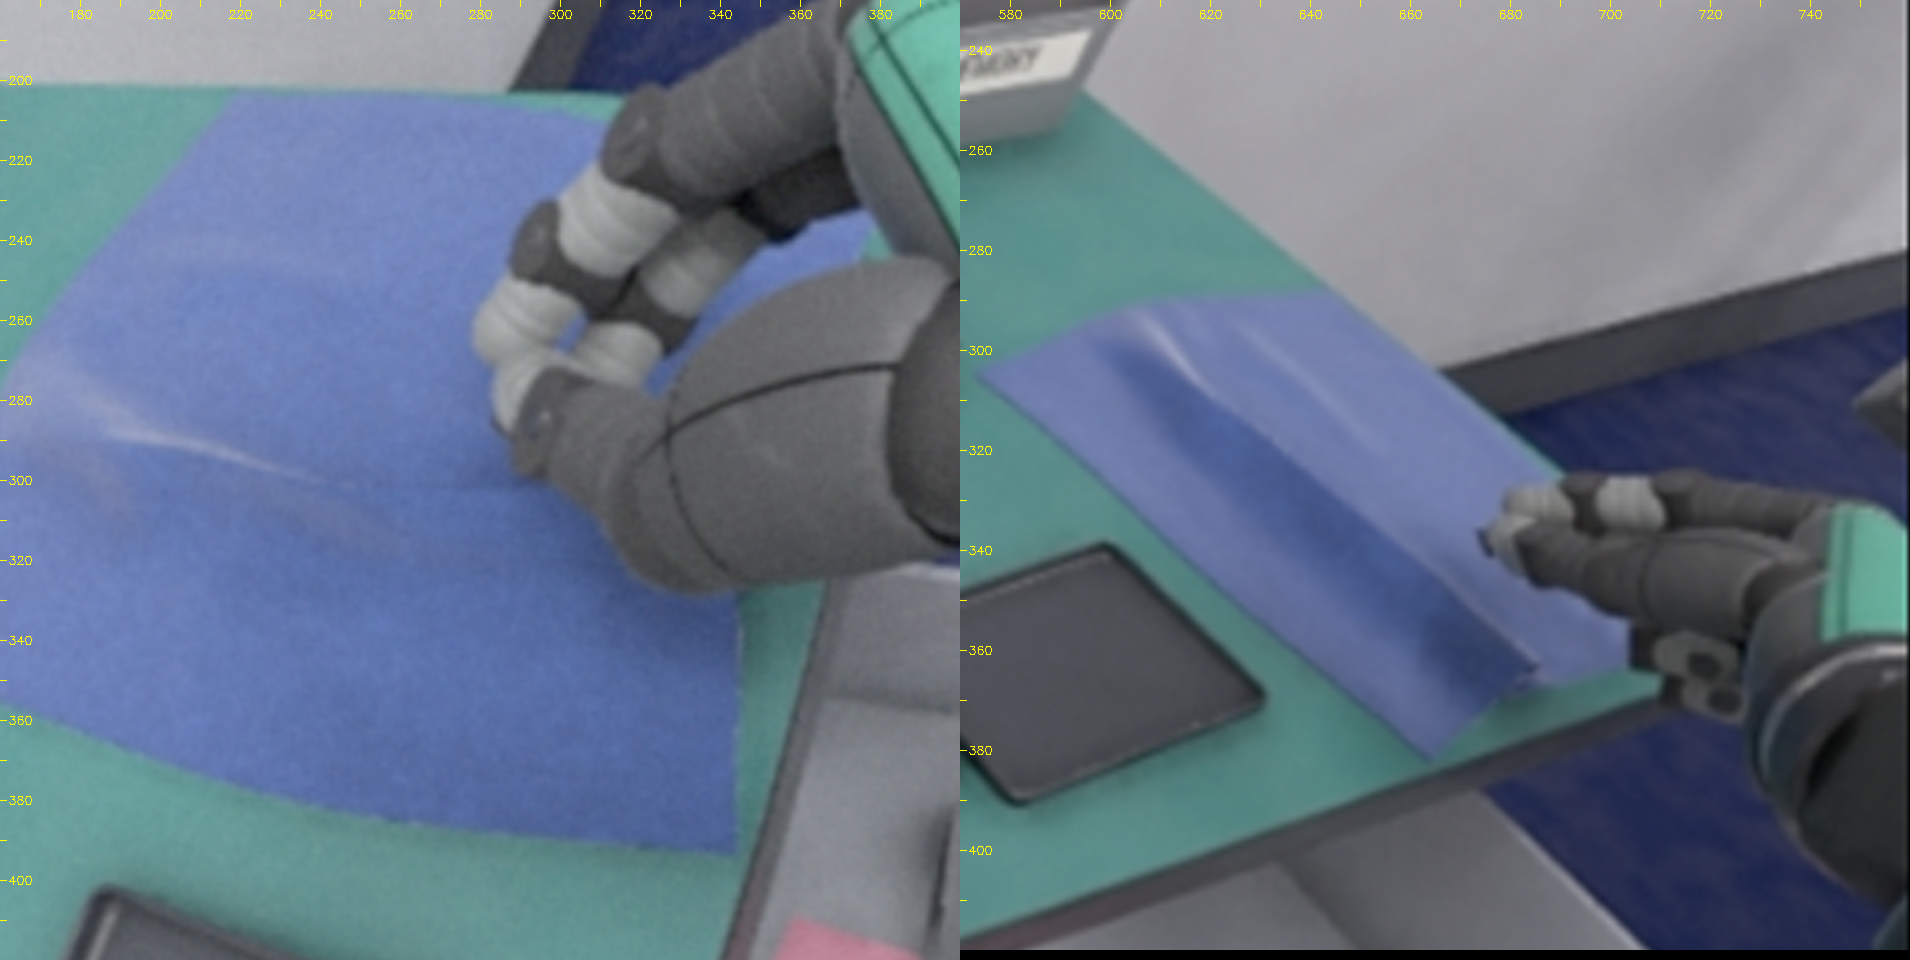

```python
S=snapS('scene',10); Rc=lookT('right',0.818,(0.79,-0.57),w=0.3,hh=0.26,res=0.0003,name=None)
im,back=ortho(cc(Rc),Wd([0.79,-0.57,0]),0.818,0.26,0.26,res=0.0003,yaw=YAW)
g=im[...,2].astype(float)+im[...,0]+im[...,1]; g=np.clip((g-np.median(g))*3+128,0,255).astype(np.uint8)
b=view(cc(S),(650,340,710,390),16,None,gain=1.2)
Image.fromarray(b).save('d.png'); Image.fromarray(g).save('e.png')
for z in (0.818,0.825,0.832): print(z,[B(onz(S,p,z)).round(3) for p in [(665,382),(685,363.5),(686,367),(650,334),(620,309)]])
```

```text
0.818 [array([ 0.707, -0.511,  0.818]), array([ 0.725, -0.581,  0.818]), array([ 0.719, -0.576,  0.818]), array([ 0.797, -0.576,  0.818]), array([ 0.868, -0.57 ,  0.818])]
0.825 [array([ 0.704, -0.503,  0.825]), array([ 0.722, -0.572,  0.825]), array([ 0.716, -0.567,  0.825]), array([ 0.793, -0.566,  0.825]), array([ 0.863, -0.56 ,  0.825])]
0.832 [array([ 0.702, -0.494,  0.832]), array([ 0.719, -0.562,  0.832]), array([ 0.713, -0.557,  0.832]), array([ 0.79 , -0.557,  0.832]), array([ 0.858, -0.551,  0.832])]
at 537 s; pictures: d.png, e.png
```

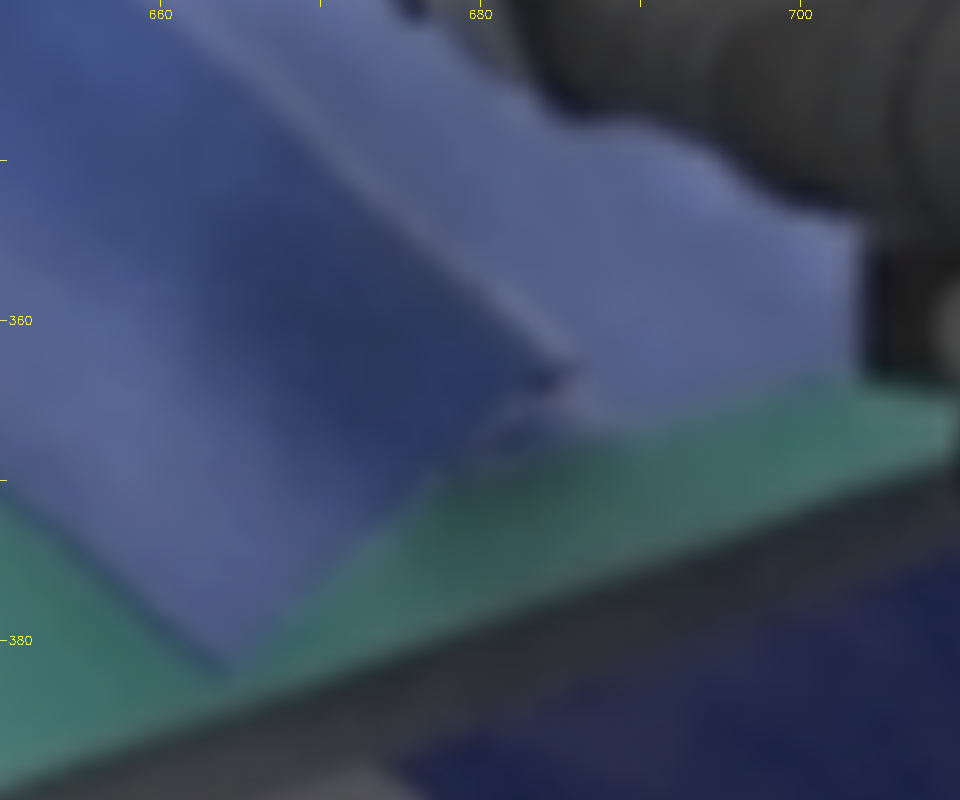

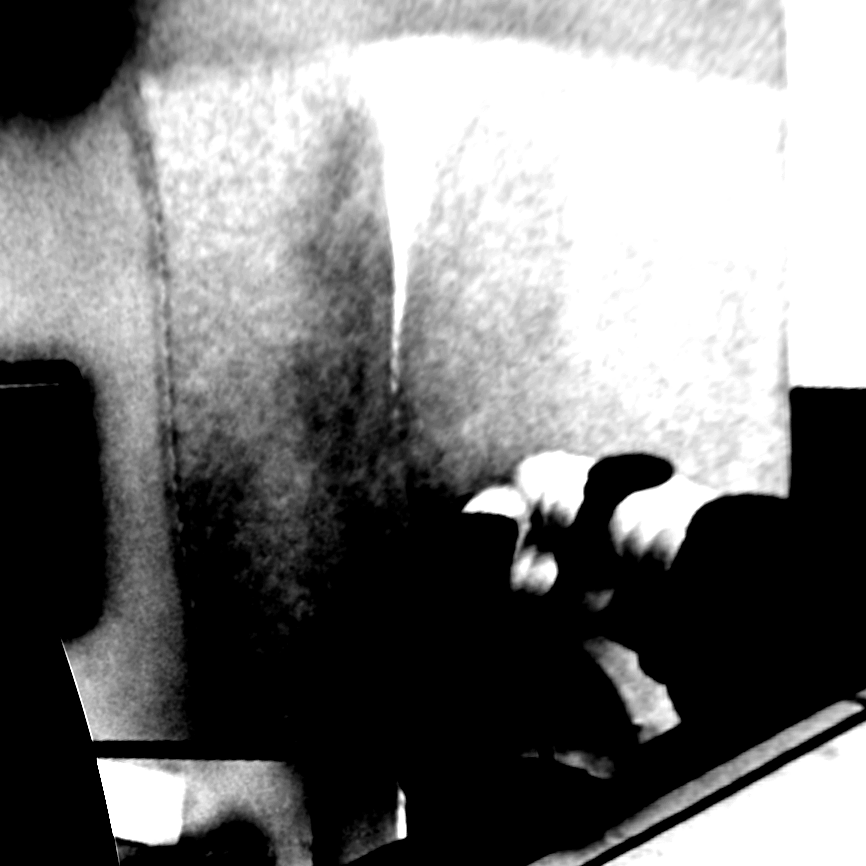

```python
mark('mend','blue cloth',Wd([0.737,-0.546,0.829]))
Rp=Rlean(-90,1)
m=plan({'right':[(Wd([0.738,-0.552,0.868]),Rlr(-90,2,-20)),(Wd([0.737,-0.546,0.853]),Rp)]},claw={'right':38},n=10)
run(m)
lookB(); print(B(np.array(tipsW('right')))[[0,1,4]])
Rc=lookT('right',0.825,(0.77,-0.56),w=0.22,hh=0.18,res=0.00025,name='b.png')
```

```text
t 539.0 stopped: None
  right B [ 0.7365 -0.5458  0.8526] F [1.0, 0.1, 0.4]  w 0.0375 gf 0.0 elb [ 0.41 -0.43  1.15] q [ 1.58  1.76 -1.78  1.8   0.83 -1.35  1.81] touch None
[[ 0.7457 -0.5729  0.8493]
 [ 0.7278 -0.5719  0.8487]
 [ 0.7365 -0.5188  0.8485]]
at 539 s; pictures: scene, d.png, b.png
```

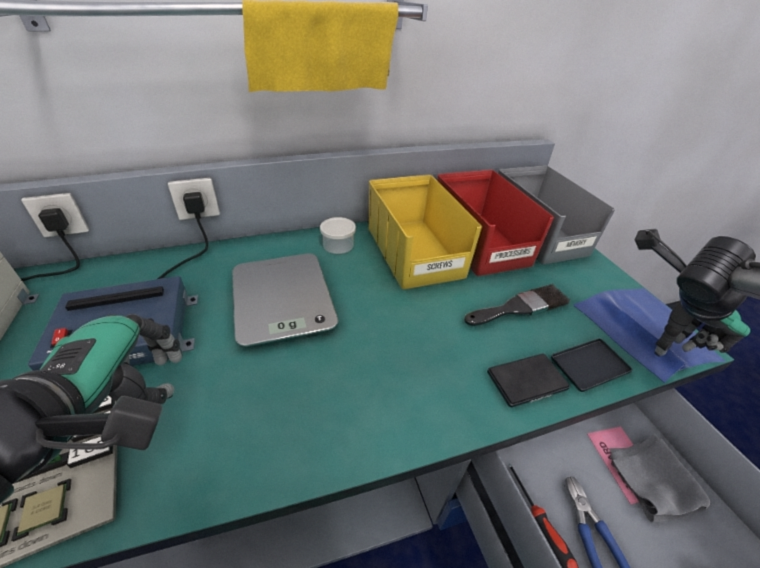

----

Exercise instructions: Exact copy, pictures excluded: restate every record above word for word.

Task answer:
```python
S=snapS('scene',10); Rc=lookT('right',0.818,(0.79,-0.57),w=0.3,hh=0.26,res=0.0003,name=None)
im,back=ortho(cc(Rc),Wd([0.79,-0.57,0]),0.818,0.26,0.26,res=0.0003,yaw=YAW)
g=im[...,2].astype(float)+im[...,0]+im[...,1]; g=np.clip((g-np.median(g))*3+128,0,255).astype(np.uint8)
b=view(cc(S),(650,340,710,390),16,None,gain=1.2)
Image.fromarray(b).save('d.png'); Image.fromarray(g).save('e.png')
for z in (0.818,0.825,0.832): print(z,[B(onz(S,p,z)).round(3) for p in [(665,382),(685,363.5),(686,367),(650,334),(620,309)]])
```

```text
0.818 [array([ 0.707, -0.511,  0.818]), array([ 0.725, -0.581,  0.818]), array([ 0.719, -0.576,  0.818]), array([ 0.797, -0.576,  0.818]), array([ 0.868, -0.57 ,  0.818])]
0.825 [array([ 0.704, -0.503,  0.825]), array([ 0.722, -0.572,  0.825]), array([ 0.716, -0.567,  0.825]), array([ 0.793, -0.566,  0.825]), array([ 0.863, -0.56 ,  0.825])]
0.832 [array([ 0.702, -0.494,  0.832]), array([ 0.719, -0.562,  0.832]), array([ 0.713, -0.557,  0.832]), array([ 0.79 , -0.557,  0.832]), array([ 0.858, -0.551,  0.832])]
at 537 s; pictures: d.png, e.png
```



```python
mark('mend','blue cloth',Wd([0.737,-0.546,0.829]))
Rp=Rlean(-90,1)
m=plan({'right':[(Wd([0.738,-0.552,0.868]),Rlr(-90,2,-20)),(Wd([0.737,-0.546,0.853]),Rp)]},claw={'right':38},n=10)
run(m)
lookB(); print(B(np.array(tipsW('right')))[[0,1,4]])
Rc=lookT('right',0.825,(0.77,-0.56),w=0.22,hh=0.18,res=0.00025,name='b.png')
```

```text
t 539.0 stopped: None
  right B [ 0.7365 -0.5458  0.8526] F [1.0, 0.1, 0.4]  w 0.0375 gf 0.0 elb [ 0.41 -0.43  1.15] q [ 1.58  1.76 -1.78  1.8   0.83 -1.35  1.81] touch None
[[ 0.7457 -0.5729  0.8493]
 [ 0.7278 -0.5719  0.8487]
 [ 0.7365 -0.5188  0.8485]]
at 539 s; pictures: scene, d.png, b.png
```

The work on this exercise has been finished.